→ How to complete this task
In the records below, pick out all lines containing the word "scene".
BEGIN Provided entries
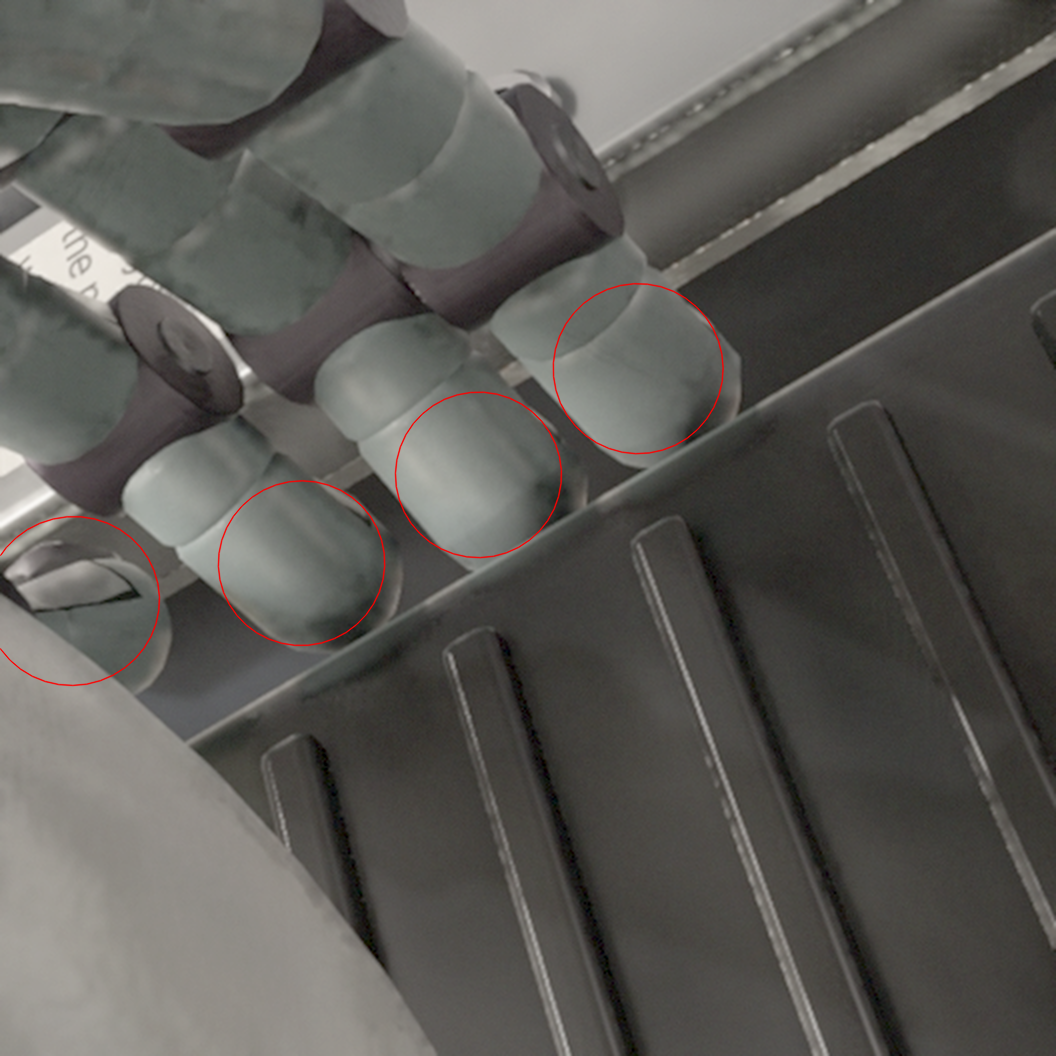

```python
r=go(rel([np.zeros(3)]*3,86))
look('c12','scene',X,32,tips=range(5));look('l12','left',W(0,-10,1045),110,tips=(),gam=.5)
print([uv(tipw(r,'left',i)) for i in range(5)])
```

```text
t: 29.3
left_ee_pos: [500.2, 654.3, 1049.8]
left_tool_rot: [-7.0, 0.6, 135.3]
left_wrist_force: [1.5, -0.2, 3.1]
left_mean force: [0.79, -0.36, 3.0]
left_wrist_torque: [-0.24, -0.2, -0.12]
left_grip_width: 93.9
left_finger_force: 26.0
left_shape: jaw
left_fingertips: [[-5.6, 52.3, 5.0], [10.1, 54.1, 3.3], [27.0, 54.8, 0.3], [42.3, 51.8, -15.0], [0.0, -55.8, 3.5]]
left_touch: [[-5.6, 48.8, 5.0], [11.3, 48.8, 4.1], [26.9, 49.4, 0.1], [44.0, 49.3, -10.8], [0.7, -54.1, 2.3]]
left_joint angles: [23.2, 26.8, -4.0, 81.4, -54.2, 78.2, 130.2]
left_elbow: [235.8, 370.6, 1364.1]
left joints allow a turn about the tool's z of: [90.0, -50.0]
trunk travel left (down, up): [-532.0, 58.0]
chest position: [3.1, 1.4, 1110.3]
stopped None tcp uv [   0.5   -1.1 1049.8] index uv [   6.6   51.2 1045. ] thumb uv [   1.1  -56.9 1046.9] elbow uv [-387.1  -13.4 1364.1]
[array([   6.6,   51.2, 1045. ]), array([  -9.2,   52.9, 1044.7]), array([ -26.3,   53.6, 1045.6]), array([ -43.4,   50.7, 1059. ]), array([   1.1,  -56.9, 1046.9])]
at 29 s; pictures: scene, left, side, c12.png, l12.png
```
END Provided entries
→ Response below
look('c12','scene',X,32,tips=range(5));look('l12','left',W(0,-10,1045),110,tips=(),gam=.5)
at 29 s; pictures: scene, left, side, c12.png, l12.png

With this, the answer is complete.